Supply Shocks, Trade Linkages, and the Feed-Pork Nexus on the Global Market

To meet expected rising global pork demand, one immediate concern for the global swine sector is to manage supply shocks such as the ASF outbreaks, which damaged production capacity in a number of key producing countries. For instance, ASF outbreaks in China that first emerged in August 2018 reduced the country’s pig herd by 4.8% and sow herd by 8.3% already by December 2018 as compared to the previous year (official statistics as cited in Han et al. (2022)). Other studies, however, point to much higher reductions (e.g., You et al., 2021). The ASF outbreak led to significant economic losses for swine farmers, suppressed consumer demand, and drastically increased pork imports in China (Mason-D’Croz et al., 2020; You et al., 2021; Han et al., 2022). The ability for the global swine sector to meet the expected rising demand is contingent on successful efforts to recover from ASF outbreaks and to prevent similar adverse shocks in the future.

Global swine production and pork demand are not evenly distributed at country level, necessitating the need to balance demand and supply through trade linkages. As shown in Figure 1b, global pork exports are dominated by several large exporters in North America (USA and Canada), the EU (Spain, Germany, Demark, the Netherlands, etc.), and Brazil. The top 10 exporters contributed 91% of world total pork exports (by carcass weight equivalent) during 2019–2021. On the import side (Figure 1c), China has become the dominant importer, having imported 29% of world imports during 2019–2021, followed by Japan (8%) and Korea (4%). China’s emergence as the leading importer can be partially explained by the significant supply shocks it suffered in recent years; more fundamentally, cost disadvantages in China’s swine sector will likely imply continued imports, even after the country completes its full recovery from the ASF shocks (Han et al., 2022). Significant intra-EU trade is also observed, as Italy, Germany, Poland, Romania, and Czechia are all among the top 10 importers. Compared to the more concentrated global exporters, importing countries are more diverse, as the top 10 importers only have a combined share of 73%, indicating that more importing countries depend on the global markets. There are also strong bilateral dependencies among the importing and exporting countries. For instance, the world’s main exporting countries (e.g., Spain, Germany, USA, and Canada) have all maintained significant exports to the Chinese market in recent years; however, bilateral trade frictions (with the USA and Canada) and export restrictions due to ASF outbreaks (in Germany) have led to quite large shifts in market shares of leading exporters on the Chinese market. Against the backdrop of significant geopolitical tensions and weakened global trade institutions, trade frictions may continue to cause re-configurations of pork trade patterns, thereby demanding countries with surplus production to build more resilient trade relationships while being nimble in seeking out new export markets when trade frictions arise.

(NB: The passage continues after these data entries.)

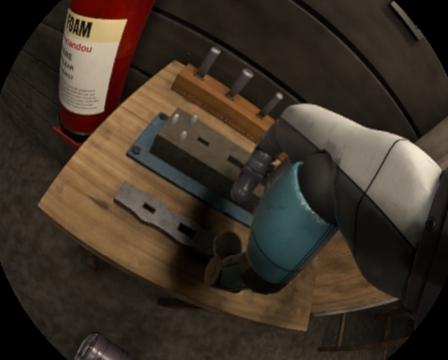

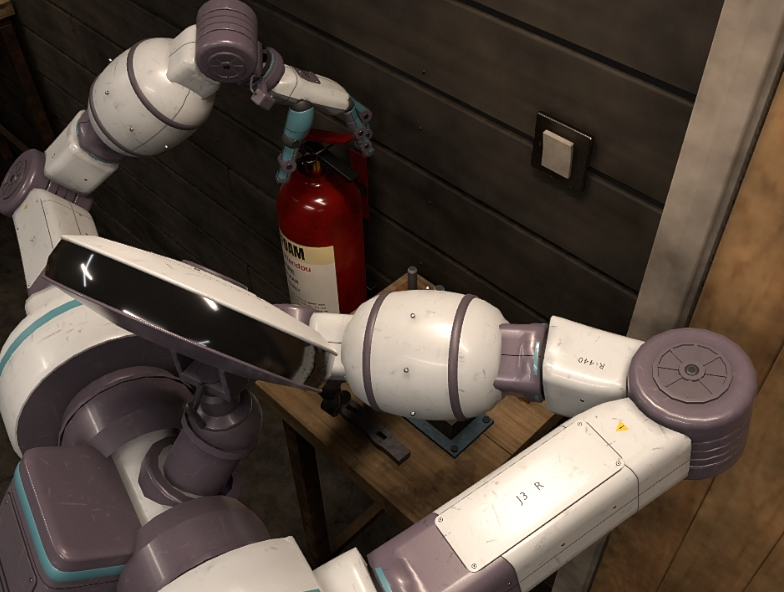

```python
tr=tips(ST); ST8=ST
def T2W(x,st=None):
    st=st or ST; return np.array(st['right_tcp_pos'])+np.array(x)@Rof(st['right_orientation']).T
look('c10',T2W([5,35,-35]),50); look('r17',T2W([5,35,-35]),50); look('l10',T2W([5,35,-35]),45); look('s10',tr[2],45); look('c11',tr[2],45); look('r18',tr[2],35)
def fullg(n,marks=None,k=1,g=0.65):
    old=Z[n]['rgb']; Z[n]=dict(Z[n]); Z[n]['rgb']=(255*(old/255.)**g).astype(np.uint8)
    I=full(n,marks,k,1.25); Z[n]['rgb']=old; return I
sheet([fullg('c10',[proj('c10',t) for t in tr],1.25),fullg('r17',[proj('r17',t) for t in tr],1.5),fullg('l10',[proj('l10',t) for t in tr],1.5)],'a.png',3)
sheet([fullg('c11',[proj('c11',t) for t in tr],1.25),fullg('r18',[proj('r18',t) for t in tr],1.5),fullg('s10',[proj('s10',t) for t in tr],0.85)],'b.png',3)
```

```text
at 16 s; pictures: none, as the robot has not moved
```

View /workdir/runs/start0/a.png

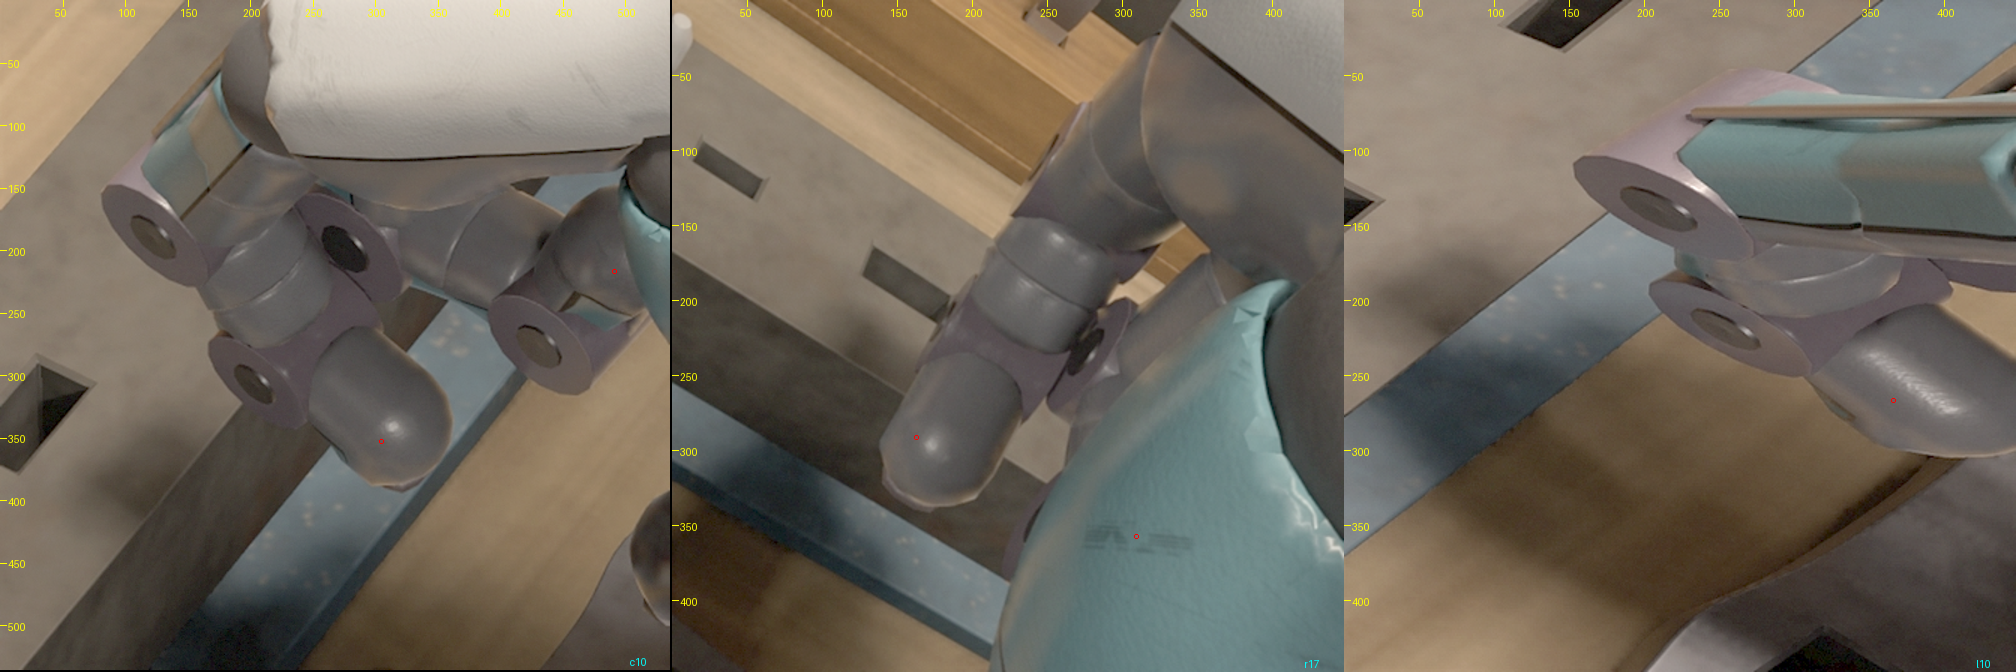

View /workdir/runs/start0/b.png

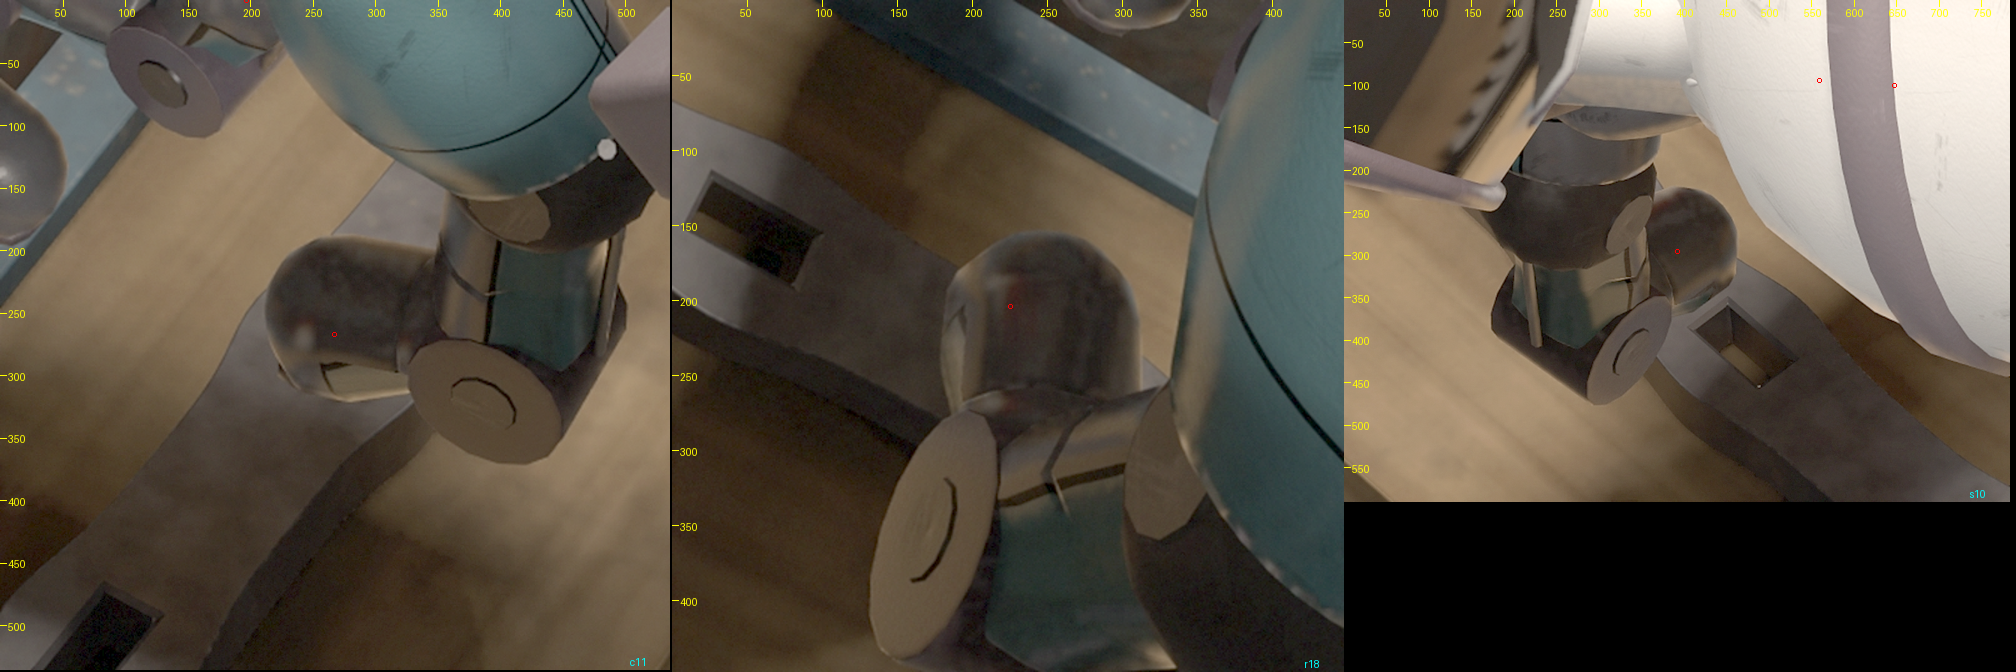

One of the underlying determinants of the current global pork trade pattern is the cost and availability of feed such as maize and soybean, a factor that is naturally advantageous to North and South America. Both the EU and especially China are major importers of animal feed. In the Chinese case, soybean imports have approached or even exceeded 100 million metric tons (about six times of its domestic production) in recent years. Given the current production efficiency and technology in China and its resource constraints, the absence of feed imports would threaten the country’s 95% pork self-sufficiency goal and result in much larger pork imports, which in turn would translate into significant adjustment of swine production at the global level and likely change the world soybean trade patterns. Therefore, whether or not and to what extent China changes its self-sufficiency goals in pork and soybean will have major implications on the global markets (Yu and Cao, 2015).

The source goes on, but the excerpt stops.